Two important conclusions can be drawn from our study (but see the publication for more details). First, models show that opportunities for identifying individual candidate loci under sex-specific selection using allele frequency differentiation between the sexes are severely limited, except for very large datasets (realistically, sample sizes of 104 or larger). Nevertheless, re-analyses reveal that polygenic signals of sex-specific selection are detectable in 2 of 3 previously published datasets (i.e., allele frequency differentiation between the sexes cannot be accounted for by random sampling effects alone), even in the absence of individually significant “hits” (Figure 1). Though population structure or other technical artefacts may contribute to the inflated allele frequency differences between sexes in these datasets, we highlight approaches that minimise this eventuality (e.g., case-control GWAS, stringent quality-filtering, functional validation of candidate loci).
Figure 1. Polygenic signals of sex-specific selection in genomic data. In each quantile of the null distribution of FST (x axis), we calculated the proportion of loci (top panel, simulated; bottom panels, empirical data) that fall into a given quantile of the null distribution of FST (y axis) before and after permutation of sex labels, thus obtaining a ratio of observed to permuted proportions. In pipefish and flycatcher datasets, an excess of observed loci in the tails of the theoretical null distribution of FST (right), suggesting signals of sex-specific selection. Figure is from Ruzicka et al. 2020 (Evolution Letters).
Second, empirical approaches that identify candidate loci underlying sex-specific adaptation by testing for direct associations between alleles and measurements of sex-specific fitness are severely under-utilised. We review the state of the field on this front, including candidate loci that have (to date) been identified using direct approaches, and highlight a range of empirical systems and approaches that have particularly strong potential for future research on the genetics of sex-specific adaptation (Figure 2).
Figure 2. Some example systems amenable to direct approaches for uncovering sex-specific selection (Florida scrub-jays, humans, white campion, common fruit fly, cowpea seed beetle).

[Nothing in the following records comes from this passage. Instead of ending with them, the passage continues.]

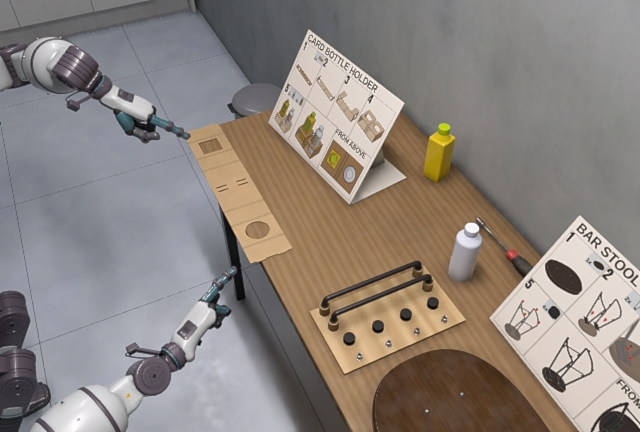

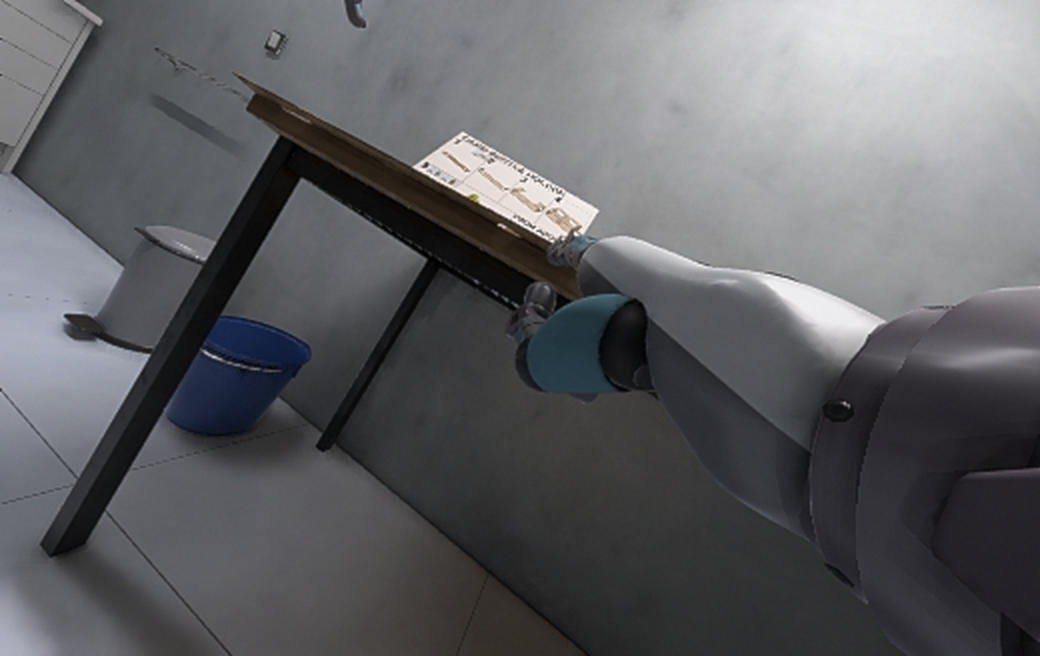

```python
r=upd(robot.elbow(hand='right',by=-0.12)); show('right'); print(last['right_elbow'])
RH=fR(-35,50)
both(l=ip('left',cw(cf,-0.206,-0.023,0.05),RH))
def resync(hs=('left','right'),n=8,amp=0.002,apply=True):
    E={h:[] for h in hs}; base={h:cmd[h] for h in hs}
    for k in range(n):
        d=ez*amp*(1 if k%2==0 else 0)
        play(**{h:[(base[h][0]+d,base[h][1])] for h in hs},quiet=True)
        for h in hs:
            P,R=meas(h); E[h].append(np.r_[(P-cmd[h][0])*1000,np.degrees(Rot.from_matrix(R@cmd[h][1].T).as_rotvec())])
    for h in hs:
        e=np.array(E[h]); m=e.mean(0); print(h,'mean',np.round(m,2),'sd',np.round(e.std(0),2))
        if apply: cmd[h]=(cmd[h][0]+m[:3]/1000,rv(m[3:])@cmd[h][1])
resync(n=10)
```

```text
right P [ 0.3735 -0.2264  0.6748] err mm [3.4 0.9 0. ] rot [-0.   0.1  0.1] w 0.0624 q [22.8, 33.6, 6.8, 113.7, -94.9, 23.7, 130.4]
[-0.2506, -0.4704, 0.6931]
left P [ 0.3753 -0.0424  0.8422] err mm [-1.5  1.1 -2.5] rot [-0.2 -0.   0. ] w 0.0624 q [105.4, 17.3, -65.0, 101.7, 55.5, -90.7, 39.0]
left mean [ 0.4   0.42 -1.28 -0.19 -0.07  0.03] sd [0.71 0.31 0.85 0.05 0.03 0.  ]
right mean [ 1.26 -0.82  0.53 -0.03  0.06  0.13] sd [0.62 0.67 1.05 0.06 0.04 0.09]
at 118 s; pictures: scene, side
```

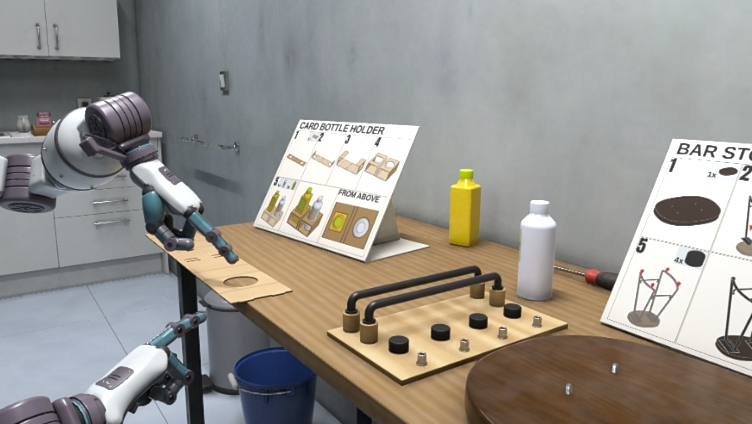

These systems include pedigreed populations (where fitness can be measured accurately), Drosophila hemiclone lines (because fitness can be measured across replicate outbred individuals), large biobanks (due to their high power to detect causal loci), experimental systems amenable to artificial selection and re-sequencing (multigenerational responses to sex-specific selection increase statistical power), and certain plant systems (because they are experimentally tractable for field study and/or exhibit heightened population genetic signals of selection by way of enhanced expression or prolonged life-cycles in haploid phase).

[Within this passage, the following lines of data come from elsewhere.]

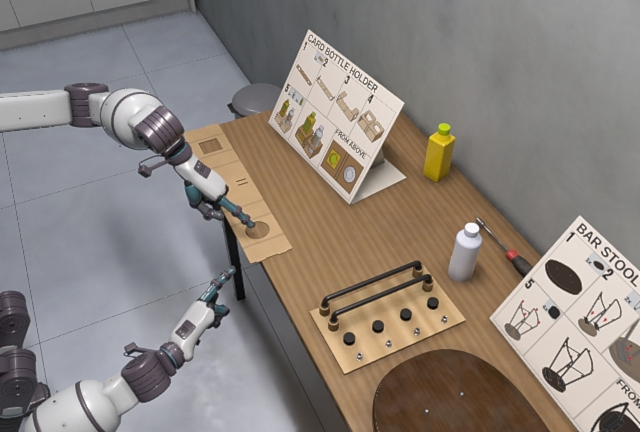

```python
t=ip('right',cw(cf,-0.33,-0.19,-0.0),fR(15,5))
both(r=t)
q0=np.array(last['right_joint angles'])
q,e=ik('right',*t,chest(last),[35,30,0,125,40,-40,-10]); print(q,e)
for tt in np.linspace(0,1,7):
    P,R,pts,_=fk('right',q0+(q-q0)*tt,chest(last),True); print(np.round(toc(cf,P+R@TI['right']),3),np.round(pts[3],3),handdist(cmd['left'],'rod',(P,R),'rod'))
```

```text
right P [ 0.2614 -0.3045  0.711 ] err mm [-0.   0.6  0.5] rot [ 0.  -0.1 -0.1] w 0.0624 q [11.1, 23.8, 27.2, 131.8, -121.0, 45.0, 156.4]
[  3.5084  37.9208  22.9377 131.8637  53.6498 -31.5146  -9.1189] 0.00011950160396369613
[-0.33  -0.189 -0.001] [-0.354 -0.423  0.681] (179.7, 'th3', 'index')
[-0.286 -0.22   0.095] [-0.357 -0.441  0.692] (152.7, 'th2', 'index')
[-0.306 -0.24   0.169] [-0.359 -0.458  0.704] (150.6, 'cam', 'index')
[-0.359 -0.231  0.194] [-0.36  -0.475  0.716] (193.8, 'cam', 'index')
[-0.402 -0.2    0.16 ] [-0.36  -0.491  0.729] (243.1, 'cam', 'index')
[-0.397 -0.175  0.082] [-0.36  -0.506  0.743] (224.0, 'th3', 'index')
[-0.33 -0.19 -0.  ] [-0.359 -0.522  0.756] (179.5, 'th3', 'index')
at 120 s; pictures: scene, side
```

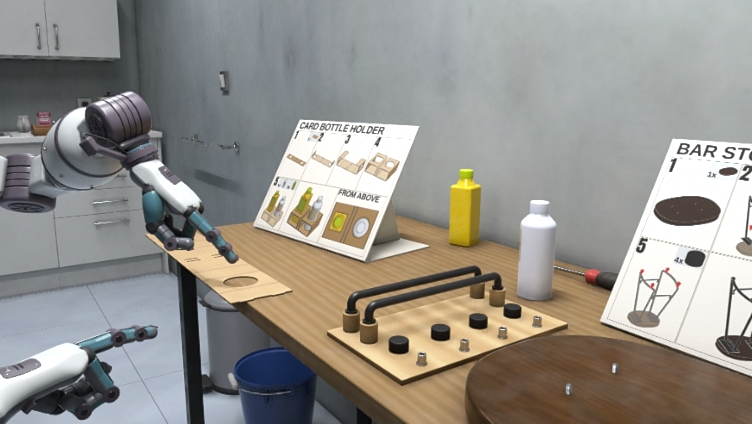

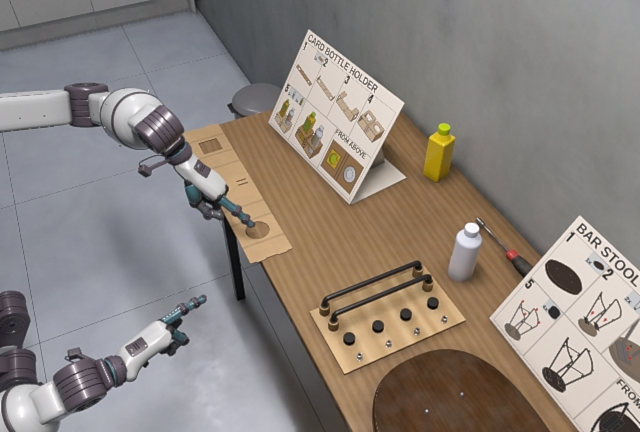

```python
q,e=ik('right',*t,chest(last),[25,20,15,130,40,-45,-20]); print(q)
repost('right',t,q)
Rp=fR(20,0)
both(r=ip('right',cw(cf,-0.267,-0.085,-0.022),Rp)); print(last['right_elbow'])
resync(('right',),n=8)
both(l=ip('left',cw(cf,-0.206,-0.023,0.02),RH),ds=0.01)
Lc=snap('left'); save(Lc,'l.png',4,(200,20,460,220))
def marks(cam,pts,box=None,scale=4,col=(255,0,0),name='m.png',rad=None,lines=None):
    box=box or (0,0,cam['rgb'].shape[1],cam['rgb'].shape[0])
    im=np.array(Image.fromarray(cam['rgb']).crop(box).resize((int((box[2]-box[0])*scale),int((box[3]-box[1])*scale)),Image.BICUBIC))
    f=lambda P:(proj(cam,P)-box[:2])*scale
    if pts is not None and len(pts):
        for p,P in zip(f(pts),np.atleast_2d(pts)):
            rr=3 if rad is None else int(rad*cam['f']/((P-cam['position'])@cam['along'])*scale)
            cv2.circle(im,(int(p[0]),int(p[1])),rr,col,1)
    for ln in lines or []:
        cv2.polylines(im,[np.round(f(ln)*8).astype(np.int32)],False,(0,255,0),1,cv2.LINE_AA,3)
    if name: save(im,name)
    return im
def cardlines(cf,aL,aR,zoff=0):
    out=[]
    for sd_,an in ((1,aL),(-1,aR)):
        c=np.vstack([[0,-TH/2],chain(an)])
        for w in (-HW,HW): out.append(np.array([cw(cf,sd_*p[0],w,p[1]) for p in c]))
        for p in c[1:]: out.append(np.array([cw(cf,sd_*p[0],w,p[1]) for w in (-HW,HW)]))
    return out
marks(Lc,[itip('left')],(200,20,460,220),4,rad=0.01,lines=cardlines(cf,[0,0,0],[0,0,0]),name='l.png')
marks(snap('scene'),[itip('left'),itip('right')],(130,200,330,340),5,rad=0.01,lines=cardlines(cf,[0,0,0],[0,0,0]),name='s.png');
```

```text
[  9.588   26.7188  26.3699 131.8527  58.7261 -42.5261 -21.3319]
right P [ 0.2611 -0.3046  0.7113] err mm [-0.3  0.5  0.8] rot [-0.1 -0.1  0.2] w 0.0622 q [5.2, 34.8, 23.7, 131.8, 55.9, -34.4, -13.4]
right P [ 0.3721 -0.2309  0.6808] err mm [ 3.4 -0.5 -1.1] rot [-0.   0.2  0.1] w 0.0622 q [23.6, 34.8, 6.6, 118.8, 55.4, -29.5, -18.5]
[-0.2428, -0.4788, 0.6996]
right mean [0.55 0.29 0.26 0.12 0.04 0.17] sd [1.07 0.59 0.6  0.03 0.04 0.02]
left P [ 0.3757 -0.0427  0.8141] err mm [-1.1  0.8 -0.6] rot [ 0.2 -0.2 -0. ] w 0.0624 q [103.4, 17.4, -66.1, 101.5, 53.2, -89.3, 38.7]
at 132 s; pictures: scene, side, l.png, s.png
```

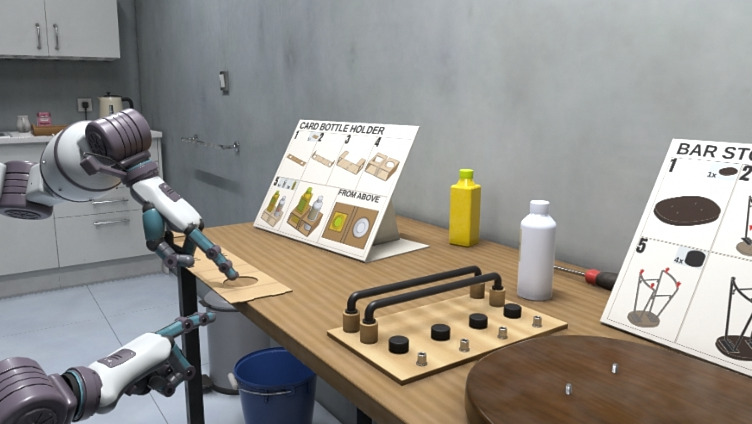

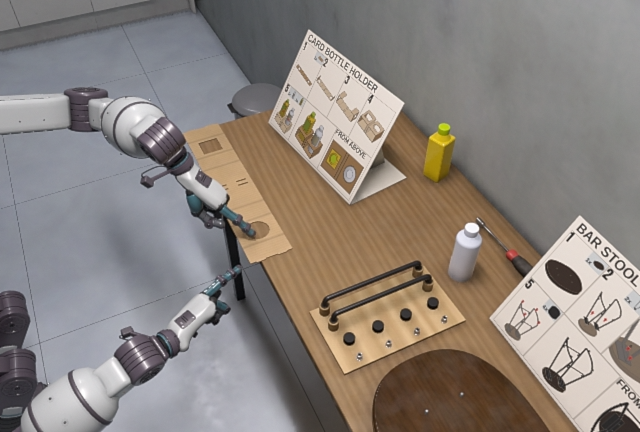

We hope our study provides a framework for more research into the genomic basis of sex-specific adaptation.
Filip Ruzicka is a Research Fellow in the School of Biological Sciences, Monash University. Coauthors Tim Connallon and Ludovic Dutoit also contributed to this blog. The original article is freely available to read and download from Evolution Letters.

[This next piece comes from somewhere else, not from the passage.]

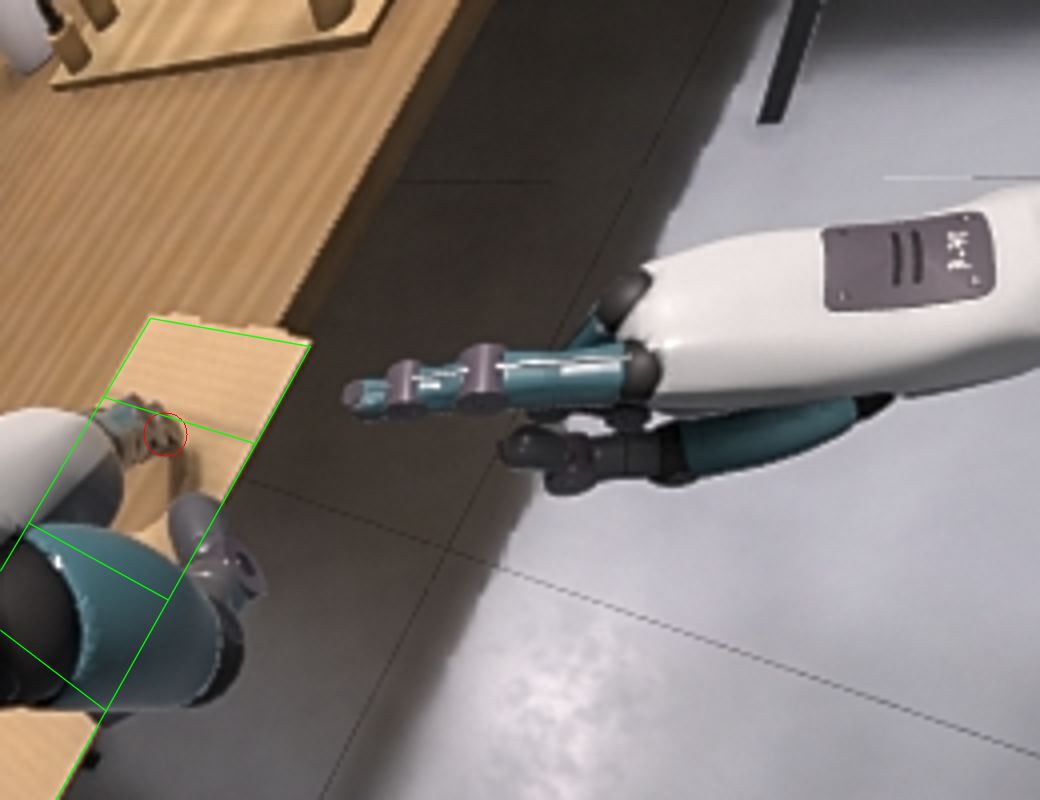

The study was a collaboration among researchers based in France, Sweden, Switzerland, the UK, Australia and New Zealand. The authors are grateful to the European Society for Evolutionary Biology for funding the “Special Topics Network” workshop which motivated this work.
Footnotes
*Darwin used the term “sexual selection”, which specifically refers to differential selection on components of fitness related to mating success. The term sex-specific selection refers to selection on any component of fitness (e.g. differences in viability between the sexes) and is thus somewhat more general.
**In some contexts, sex-specific selection can refer to sex-limited selection. We instead use it as a synonym for “sex differences in selection”.